Когда он задерживал дыхание в последний раз, погружаясь все ближе ко дну озера, он думал только о том, что объём его лёгких это и есть мерило его жизни. Как жаль, что об этом не думаешь, когда живёшь. И вот почему-то вспомнился сон.
Забавно. Обычно сны забываются сразу после пробуждения. Если потренироваться, то можно научиться помнить хотя бы один сон на утро. Затем становится понятно, что сны превращаются в скучные мотивы. Словно администратор снов выдаёт нашей памяти сны, как Дед Мороз подарки. Плохо себя вёл – получай яркий сон, с сюжетом и интригой. Хорошо себя вёл – на тебе скучные бродилки. Дед Мороз наоборот.
«Теперь мне понятно, как нужно воспринимать образы из снов, жаль, что я этого не понял раньше. Я бы мог объяснить человеку, пришедшему на приём, то, что ему нужно, быстро. Я бы не вяз в услужливости. Сразу бы сказал что медведь – это мать. Что падающие звёзды – это значимые люди. Я был бы идеальным сонником.
Единственное, что я успею, за время превращения воздушной смеси в моих лёгких, в углекислоту, которая и отравит жизнь моего мозга, это разобрать для себя свой последний сон.

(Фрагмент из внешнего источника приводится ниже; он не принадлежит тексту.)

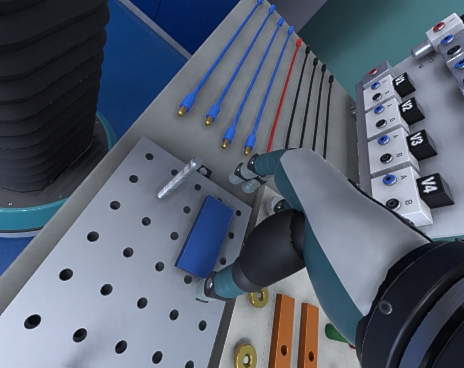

Баба Шура – это моя бабушка. Теперь понятно, почему они тёзки. Сон выбирает самые простые и близкие ассоциации. У моей бабушки болели ноги. Тело её было грузным. Она когда шла, то переваливалась с больной ноги на больную. Наверно поэтому её походка перестала быть походкой. Болезнь ног лишает человека его индивидуальности в походке. Болезнь забирает часть отличий. Самый больной человек, у которого болит всё, что есть в его теле, это человек, который перестал отличаться. Если милого, как пела моя бабушка, можно было узнать по походке, то полностью больного человека вообще никак не узнать».
Калитка, выгоревшая на солнце и превратившаяся в старую из некогда новой, винит летнее солнце. Сама-то калитка может жить долго, но краска на ней беспомощна перед солнцем.
– Калитка это разум, сказал бы я теперь, – доживая последние молекулы кислорода, думал Пётр.